Status project : complete


CEA-Leti's contact :

Audrey Martinent

Jean-François Mainguet

Bernard Strée


 


Project Coordinator: CEA-Liten (FR)

Partners:  

  • BE: Imec
  • FR: CEA, Idemia, IrLynx
  • IT: Bioage
  • NL: TNO
  • SE: Autoliv
  • SP: UC3M



Target market: n/a



Publications:

  • «PYCSEL – Project introduction / EAB Research Projects
    Conference», J.F. Mainguet, (EAB-RPC) 2017 / Darmstadt /
    19-sep-2017.

  • «Best Publicly-Funded Project Demonstrator Award:
    PYCSEL H2020 - Thin Thermal Fingerprint Sensor»,
    A. Martinent, LOPEC 2019 / Munchen / 20-mar-2019.
    • «Un capteur d’empreinte digitale thermique actif et la
    détection du vivant», J.F. Mainguet / PYCSEL, Journées
    Nationales 2019 du GDR Sécurité Informatique / Paris /
    13-jun-2019.


  • «Un capteur d’empreinte digitale thermique actif et la
    détection du vivant», J.F. Mainguet / PYCSEL, Journées
    Nationales 2019 du GDR Sécurité Informatique / Paris /
    13-jun-2019.

  • «A new flexible active thermal fingerprint sensor: hot image
    results», J.F. Mainguet, M.Pouet / PYCSEL, EAB Research
    Projects Conference (EAB-RPC) 2019 / Darmstadt
    17-sep-2019.

  • «A large-area curved pyroelectric fingerprint sensor»,
    JF. Mainguet, D. Gallaire, A. Martinent, A. Revaux,
    M. Benwadih, S. Charlot, A.J.J.M van Breemen,
    J.-L. van der Steen, H.B. Akkerman, A.J. Kronemeijer,
    G.H. Gelinck, M. Pouet, J.-Y. Fourré, S. Sinopoli, U. Emanuele,
    L. Fritsch, J. Liu Jimenez, J. Karlsson, F. De Roose, S. Steudel
    / IEDM 2019 65th International Electron Devices Meeting /
    San Francisco / 10-dec-2019.




Investment:  € 3.8 m.

EC Contribution€ 3.8 m.

Stakes

  • The outcomes provided by the two CEA institutes involved in the project (CEA-Liten as coordinator and CEA-Leti as contributor).

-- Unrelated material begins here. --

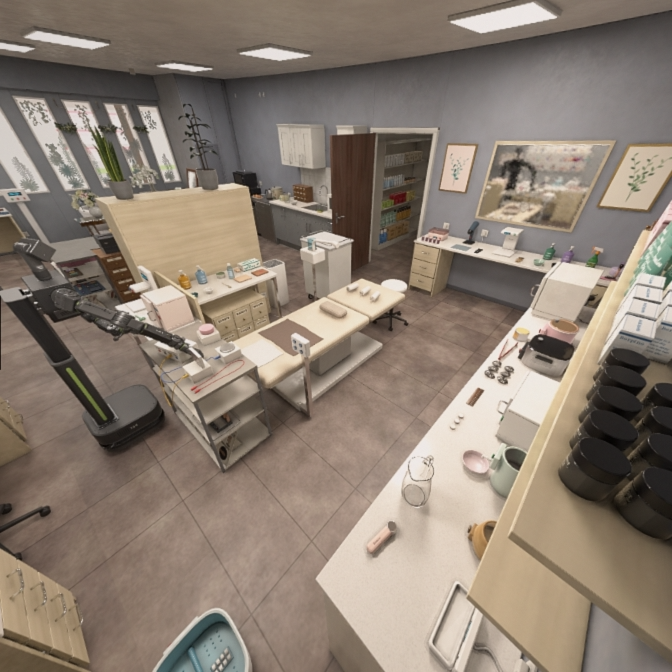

  • Specifications, design and manufacturability 
    CEA has contributed to the mask layout of the three prototypes: PYCSEL1 is a basic test vehicle for process development, PYCSEL2 is an intermediate prototype capable of single finger acquisition and PYCSEL3 is the final 4-finger sensor. CEA has been the main contributor of thermal active sensing and has performed all the thermal simulations with COMSOL to predict the charges generated and the expected contrast between ridges and valleys, depending on layer organization and thicknesses, and injected thermal power.

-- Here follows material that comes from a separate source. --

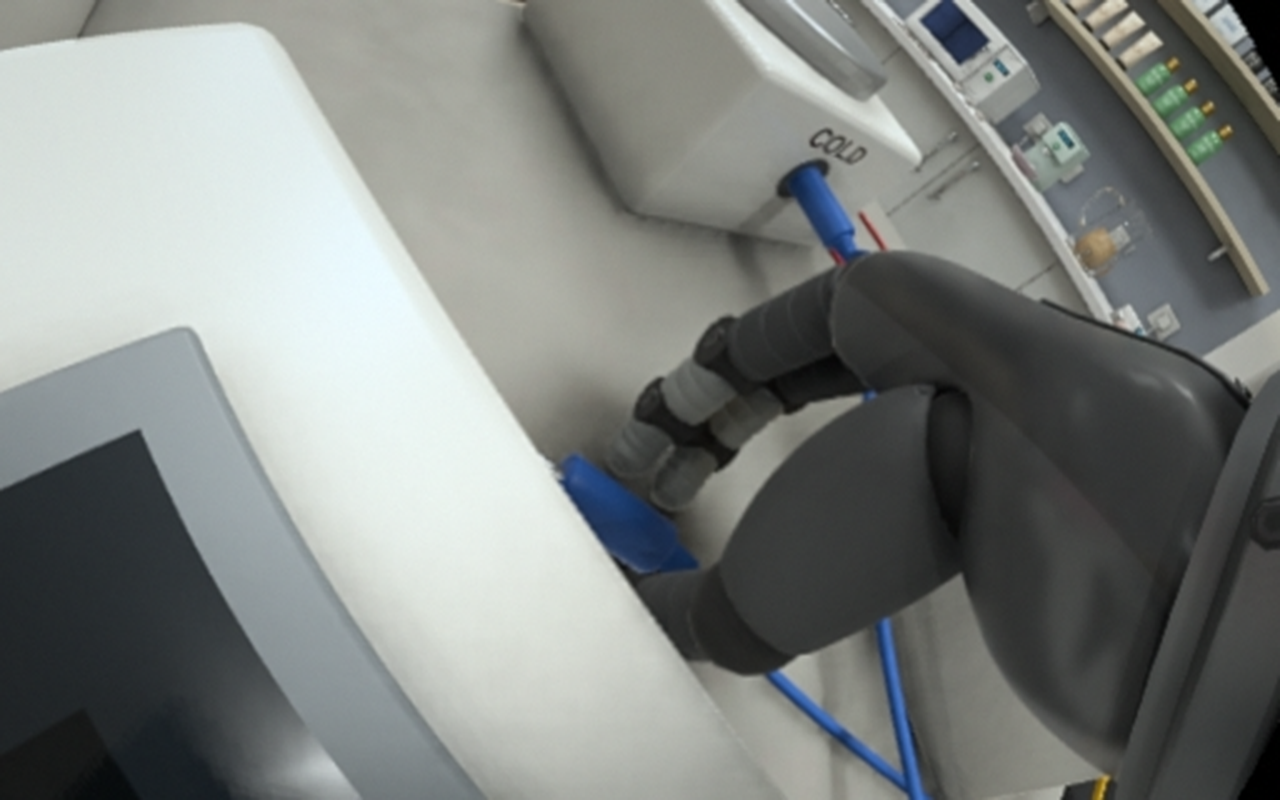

  • Sensor process flow and reliability
    CEA manufactures the frontplane section of the sensor located above the backplane IGZObased TFT array made by TNO using printing-based technologies. The specific pyroelectric layer is composed of PVDF-TrFE. CEA has also checked the frontplane reliability: the sensor must resist environmental changes and chemical and mechanical constraints as the fingers are contacting.

  • System integration
    CEA is participating in the system architecture design using inputs from thermal simulations conducted in WP1. It is also characterizing the results for comparison with simulations.

OBJECTIVES


  • The PYCSEL project development combines a printed pyroelectric organic sensor with active matrix TFT arrays on a mechanically-robust plastic foil. It focuses on user requirements in terms of easy system integration, conformability, ergonomics, large area acquisition and high resolution (Fingerprint Acquisition Profile plain 4-fingers - FAP60: 1600x1500 pixels @500 ppi).

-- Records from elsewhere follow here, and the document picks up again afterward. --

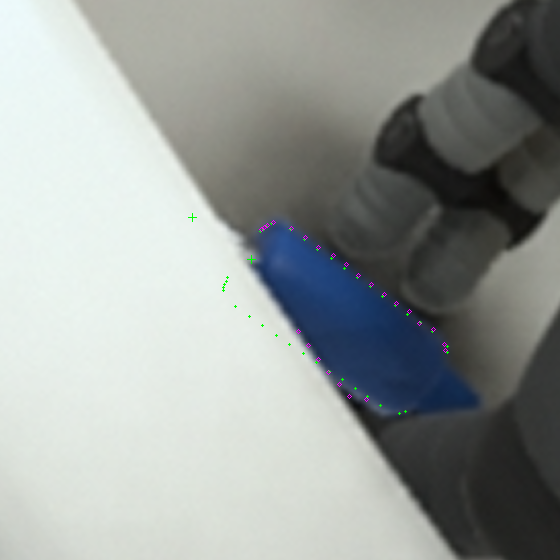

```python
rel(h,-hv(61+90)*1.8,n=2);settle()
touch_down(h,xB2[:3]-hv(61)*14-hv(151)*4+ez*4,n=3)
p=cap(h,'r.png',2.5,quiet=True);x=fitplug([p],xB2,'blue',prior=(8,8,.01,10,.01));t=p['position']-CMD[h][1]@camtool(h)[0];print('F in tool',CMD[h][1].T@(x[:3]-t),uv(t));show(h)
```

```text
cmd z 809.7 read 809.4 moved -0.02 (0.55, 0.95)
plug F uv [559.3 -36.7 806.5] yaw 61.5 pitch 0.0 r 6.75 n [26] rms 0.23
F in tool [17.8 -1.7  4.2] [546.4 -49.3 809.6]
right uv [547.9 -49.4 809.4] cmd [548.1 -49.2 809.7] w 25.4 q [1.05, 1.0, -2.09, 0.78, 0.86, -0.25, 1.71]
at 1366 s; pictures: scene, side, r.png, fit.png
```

  • The system involves integrating a printed pyroelectric Poly[vinylidene difluoride] (PVDF)-based sensor layer on a flexible Indium Gallium Zinc Oxide (IGZO) active matrix TFT foil to give a thin conformable fingerprint sensor without the need for any optical bulky and/or costly additional components. It offers differentiating properties for the portable governmental market since it provides a breakthrough in terms of mechanical robustness and conformability: advantages which also increase fingerprint sensor penetration into automotive (personalized human-machine interfaces or HMIs), machine-tool (user-restricted HMI), building (access control) and consumer (PCs) markets.


IMPACT

  • This is the first very large (4-finger) thermal active fingerprint sensor on a IGZO-based TFT active matrix using PVDF as the pyroelectric layer.